I am currently reading through Wade's introduction to analysis and am having some confusion with a lemma before the inverse function theorem. We have by hypothesis that f is $C^1$ on an open set $V$ in $R^n$ and that $\det(J_f(a)) \neq 0$ for some $a \in V$.
Then Wade defines $h:V^{(n)} \to R$ by
$$h(x_1, x_2, ..., x_n) = \det[\frac{\partial f_i}{\partial x_j}(x_i)]$$
I agree that h is continuous on $V^{(n)}$. But then it is claimed that since $h(a, a, ..., a) = \det J_{f}(a) \neq 0$ it follows that there is an $r > 0$ such that $B_r(a) \subset V$ and $h(c_1, ..., c_n) \neq 0$ for $c_i \in B_r(a).$
This is where I am confused, I know that by continuity there exists some $B \subset V^{(n)}$ such that $h(b) \neq 0 $ for all $b \in B$ but how then can we break this up and speak about each component of this b and say they must be in a ball close to a?
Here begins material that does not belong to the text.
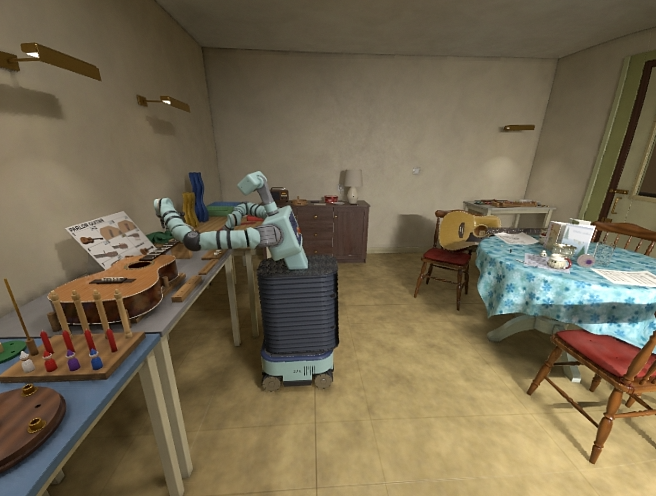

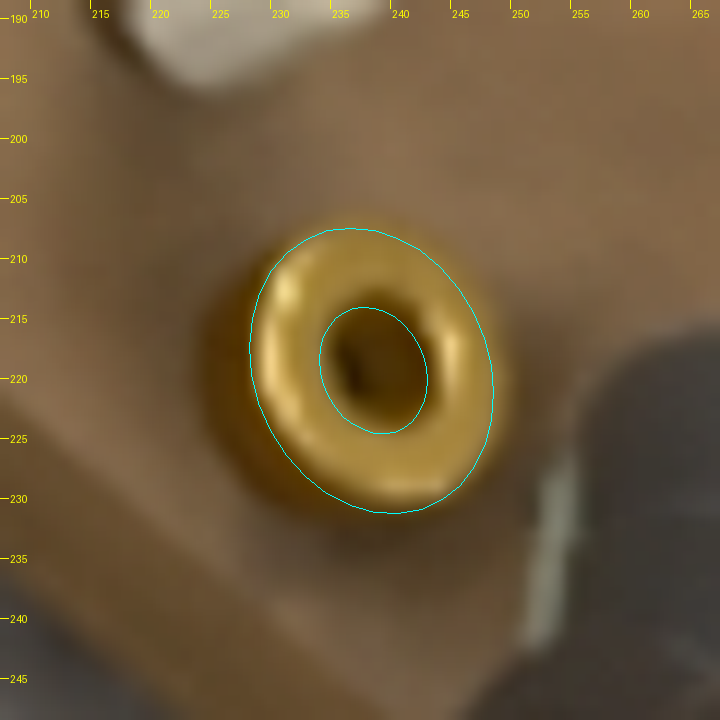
By $h(a,...,a)=J_f(a)\neq 0$ I will assume you mean $h(a,...,a)=det[J_f(a)]\neq 0$. As Paul Frost commented, $J_f(a)\neq0$ does not imply $det[J_f(a)]\neq 0$.
Continuity on $V^n$ means that we can find a ball in which $h(b)\neq 0$ for all $b\in B$. This is because we can make $||h(b)-h(a,...,a)||<\frac{||h(a,...,a)||}{2}$ so then by triangle inequality $||h(b)||\geq\frac{||h(a,...,a)||}{2}>0$ in $B$.
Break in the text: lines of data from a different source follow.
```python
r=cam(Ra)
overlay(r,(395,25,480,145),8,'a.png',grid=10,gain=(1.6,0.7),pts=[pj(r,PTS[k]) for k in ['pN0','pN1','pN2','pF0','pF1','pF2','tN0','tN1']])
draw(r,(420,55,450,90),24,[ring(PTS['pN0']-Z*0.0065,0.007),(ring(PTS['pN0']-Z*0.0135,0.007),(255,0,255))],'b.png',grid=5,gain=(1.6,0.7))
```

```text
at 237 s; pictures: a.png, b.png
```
But we are using euclidean norm, so if $b=(b_1,...,b_n)\in B_r(a,...,a)$, that means we have $\left(\sum_{i=1}^n|b_i-a|^2\right)^\frac{1}{2}\leq r$ so in particular, each part of that sum has to be less than $r$ since we are summing positive terms. So $|b_i-a|\leq r$ for each $i$, but this is exactly saying $b_i\in B_r(a)$ for each $i$.